Sonja Prosenc’s “Family Therapy” is a study of dysfunctional family ties spruced up with a slew of oddities. The emphasis is placed on splintered bonding, which is accentuated with the arrival of a stranger. Olivia (Katarina Stegnar) and Aleksander (Marko Mandic) lead a quiet, unbothered life in their plush mansion in the middle of the woods with their teenage daughter.

The sterility of the swanky Kralj house is constantly being focused on. A certain coldness seems to leak from the elegantly sober walls themselves. Chatter among them is clipped. Nevertheless, the family keeps up its appearance, and everything is perfectly fine. But it doesn’t take much of a provocation for the parents’ elaborately mannered lifestyle and habits to indicate signs of steady rupture that has long been in the offing. All it needed was someone to pop up and tip them over the edge, revealing the fractures, resentments, and repressed anxieties. The film opens with the sudden arrival of Aleks’ son from a previous relationship, Julien (Aliocha Schneider). He becomes the perfect trigger.

Julien is a misfit in the elite echelons where the Kraljs are ensconced. However, he doesn’t display the slightest bit of discomfort. Julien is sure of his roots. He knows the strength in it and fully embraces it. There’s no denial or awkwardness in him for having a humble background. Instead, he remains perfectly at home and unhesitant to go to such posh environs as well. The gulf between how he has been in his life and where he finds himself now doesn’t limit him but emboldens him to put forth a string of challenges to the family of three, who seem visibly stressed in accommodating an outlier like him.

Quickly, he starts inciting a rebellion of sorts and disrupting the façade of genteel control that pervades the house. Everyone seems to be wilfully tucking away their exhaustion at the wretchedness of the circumstances, but they don’t express it overtly. The dissatisfaction lingers around the edges of the dynamics, slinking nevertheless an undeniably abiding presence.

There’s a lot of curdled, thickly hidden hate and antagonism, ill will, and a severe mismatch in wavelengths between the couple and the parent-child equation. Their daughter, Agata (Mila Bezjak), fumes at them for homeschooling her after she was diagnosed with leukemia. Olivia and Aleks keep her fixedly at home. She pines for friendships, but her parents insist that only this arrangement can guarantee her safety. It’s best she sticks within the walls of the house.

Family Therapy (2024) ‘Sarajevo’ Movie Review
A still from “Family Therapy” (2024)

Olivia and Aleks are so deeply cooped up in their silo that any stranger who evinces the slightest trace of being from a markedly different class warrants immediate suspicion. So, when another family comes seeking shelter in the middle of the night, the Kraljs’ first impulse is to wholly ignore their desperate knocking on the door. The family’s car has broken down. The Kraljs speculate if they are refugees. The family is, in fact, the same one whom the Kraljs had passed earlier that day. Julien had been startled then at their deliberate obliviousness. Now, he takes charge of the situation. He steps forth and lets the disadvantaged family in.

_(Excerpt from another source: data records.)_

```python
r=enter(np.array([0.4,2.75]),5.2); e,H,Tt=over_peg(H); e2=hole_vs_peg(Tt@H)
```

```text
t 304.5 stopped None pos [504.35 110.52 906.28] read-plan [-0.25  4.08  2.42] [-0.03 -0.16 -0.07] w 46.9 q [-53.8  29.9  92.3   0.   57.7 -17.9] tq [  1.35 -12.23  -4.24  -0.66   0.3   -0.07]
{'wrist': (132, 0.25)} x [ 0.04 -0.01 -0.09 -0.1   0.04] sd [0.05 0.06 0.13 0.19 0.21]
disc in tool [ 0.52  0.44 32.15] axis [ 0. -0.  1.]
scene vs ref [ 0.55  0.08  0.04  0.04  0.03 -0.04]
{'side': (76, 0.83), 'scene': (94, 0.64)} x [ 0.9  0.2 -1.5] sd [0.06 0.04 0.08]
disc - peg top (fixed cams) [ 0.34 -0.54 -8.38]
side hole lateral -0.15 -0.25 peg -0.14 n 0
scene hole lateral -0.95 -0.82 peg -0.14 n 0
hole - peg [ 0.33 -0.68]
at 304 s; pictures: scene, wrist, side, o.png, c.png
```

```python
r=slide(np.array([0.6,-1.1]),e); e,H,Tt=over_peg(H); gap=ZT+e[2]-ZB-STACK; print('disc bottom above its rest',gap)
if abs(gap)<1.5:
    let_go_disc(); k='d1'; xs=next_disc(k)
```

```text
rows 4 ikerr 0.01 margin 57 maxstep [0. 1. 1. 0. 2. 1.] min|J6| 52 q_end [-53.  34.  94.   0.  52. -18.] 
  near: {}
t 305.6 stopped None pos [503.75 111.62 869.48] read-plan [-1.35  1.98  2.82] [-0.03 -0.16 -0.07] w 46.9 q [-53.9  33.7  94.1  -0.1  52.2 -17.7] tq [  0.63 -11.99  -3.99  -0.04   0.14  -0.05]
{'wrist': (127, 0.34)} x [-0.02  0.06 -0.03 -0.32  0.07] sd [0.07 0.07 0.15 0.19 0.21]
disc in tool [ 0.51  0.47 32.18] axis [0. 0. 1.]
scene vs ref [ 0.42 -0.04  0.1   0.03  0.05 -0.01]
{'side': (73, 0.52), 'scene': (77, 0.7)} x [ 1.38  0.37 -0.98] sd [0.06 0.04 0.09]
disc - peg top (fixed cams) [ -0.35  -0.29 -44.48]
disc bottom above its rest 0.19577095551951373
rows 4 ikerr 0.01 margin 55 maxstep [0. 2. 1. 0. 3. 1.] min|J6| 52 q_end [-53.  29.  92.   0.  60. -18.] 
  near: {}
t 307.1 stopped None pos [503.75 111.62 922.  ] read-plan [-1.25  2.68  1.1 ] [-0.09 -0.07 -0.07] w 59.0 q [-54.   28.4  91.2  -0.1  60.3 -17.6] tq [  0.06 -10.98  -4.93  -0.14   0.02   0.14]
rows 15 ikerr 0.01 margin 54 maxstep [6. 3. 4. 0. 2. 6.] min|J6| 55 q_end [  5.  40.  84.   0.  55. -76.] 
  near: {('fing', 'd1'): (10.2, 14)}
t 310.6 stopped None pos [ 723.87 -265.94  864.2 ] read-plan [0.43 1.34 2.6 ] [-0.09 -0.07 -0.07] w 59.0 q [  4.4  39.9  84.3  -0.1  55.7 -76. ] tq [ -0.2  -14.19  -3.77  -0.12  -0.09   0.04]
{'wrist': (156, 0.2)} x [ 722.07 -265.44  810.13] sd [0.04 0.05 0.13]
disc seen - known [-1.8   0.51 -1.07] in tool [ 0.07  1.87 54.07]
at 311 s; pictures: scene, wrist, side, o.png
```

The Kraljs, overtaken with deep-seated fear, even lock up the room they gave to the family for staying the night. The next morning, a surprised Julien lets them out. Upon seeing the family gone, Olivia and Aleks immediately inspect for any probable theft. This is only the first section in “Family Therapy,” which gradually unravels the disintegrating shockwaves within the elite family as each comes to terms with their individual blind spots, flaws, and aches.

Olivia reckons with her growing disinterest in her marriage, while Aleks cannot quite own up to the sustained rough patch in his writing. With a frequent, generous swell of Vivaldi and Purcell’s music, the drama is shaded with wacky, surreal doses, swinging erratically between tragic expressions and absurdly comic interruptions.

Transgressions occur aplenty; Prosenc tells the story with levity, mischief, and tendencies to kookily heighten a situation. The triumph of “Family Therapy” is in its adroit mix of cool compositions and bold, stylized leaps that bring and enhance a strange mood to the tale.

Family Therapy screened at the Sarajevo Film Festival 2024.